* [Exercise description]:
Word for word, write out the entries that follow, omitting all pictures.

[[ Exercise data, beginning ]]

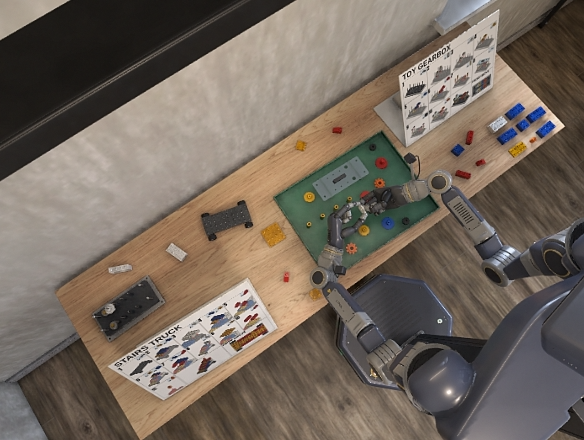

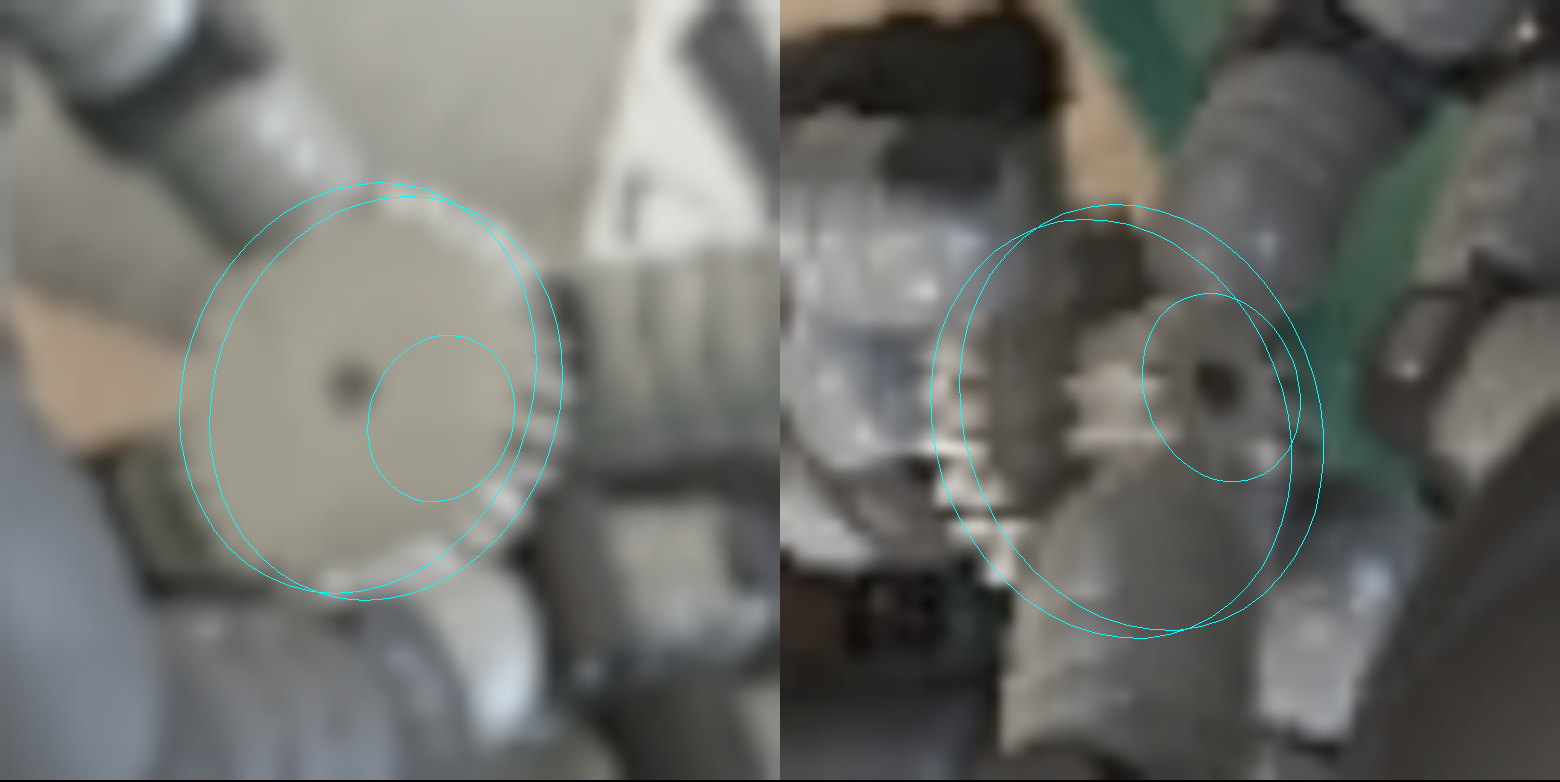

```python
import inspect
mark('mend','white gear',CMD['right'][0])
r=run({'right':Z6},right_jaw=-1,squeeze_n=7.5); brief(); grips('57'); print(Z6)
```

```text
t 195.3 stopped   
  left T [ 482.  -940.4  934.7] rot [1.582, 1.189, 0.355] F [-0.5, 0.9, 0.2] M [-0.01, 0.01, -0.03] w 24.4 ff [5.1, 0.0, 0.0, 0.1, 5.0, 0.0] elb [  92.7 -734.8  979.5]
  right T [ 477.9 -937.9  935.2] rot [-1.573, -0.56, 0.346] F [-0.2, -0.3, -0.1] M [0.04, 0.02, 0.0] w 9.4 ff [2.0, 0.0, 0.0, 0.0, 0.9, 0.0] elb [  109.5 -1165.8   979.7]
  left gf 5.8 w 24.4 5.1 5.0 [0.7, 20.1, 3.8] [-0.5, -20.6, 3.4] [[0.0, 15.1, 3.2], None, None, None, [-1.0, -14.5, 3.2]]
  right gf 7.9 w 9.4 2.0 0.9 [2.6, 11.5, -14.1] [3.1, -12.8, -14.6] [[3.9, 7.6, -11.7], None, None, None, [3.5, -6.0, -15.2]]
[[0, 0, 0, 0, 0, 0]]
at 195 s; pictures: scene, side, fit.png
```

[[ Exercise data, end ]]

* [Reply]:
```python
import inspect
mark('mend','white gear',CMD['right'][0])
r=run({'right':Z6},right_jaw=-1,squeeze_n=7.5); brief(); grips('57'); print(Z6)
```

```text
t 195.3 stopped   
  left T [ 482.  -940.4  934.7] rot [1.582, 1.189, 0.355] F [-0.5, 0.9, 0.2] M [-0.01, 0.01, -0.03] w 24.4 ff [5.1, 0.0, 0.0, 0.1, 5.0, 0.0] elb [  92.7 -734.8  979.5]
  right T [ 477.9 -937.9  935.2] rot [-1.573, -0.56, 0.346] F [-0.2, -0.3, -0.1] M [0.04, 0.02, 0.0] w 9.4 ff [2.0, 0.0, 0.0, 0.0, 0.9, 0.0] elb [  109.5 -1165.8   979.7]
  left gf 5.8 w 24.4 5.1 5.0 [0.7, 20.1, 3.8] [-0.5, -20.6, 3.4] [[0.0, 15.1, 3.2], None, None, None, [-1.0, -14.5, 3.2]]
  right gf 7.9 w 9.4 2.0 0.9 [2.6, 11.5, -14.1] [3.1, -12.8, -14.6] [[3.9, 7.6, -11.7], None, None, None, [3.5, -6.0, -15.2]]
[[0, 0, 0, 0, 0, 0]]
at 195 s; pictures: scene, side, fit.png
```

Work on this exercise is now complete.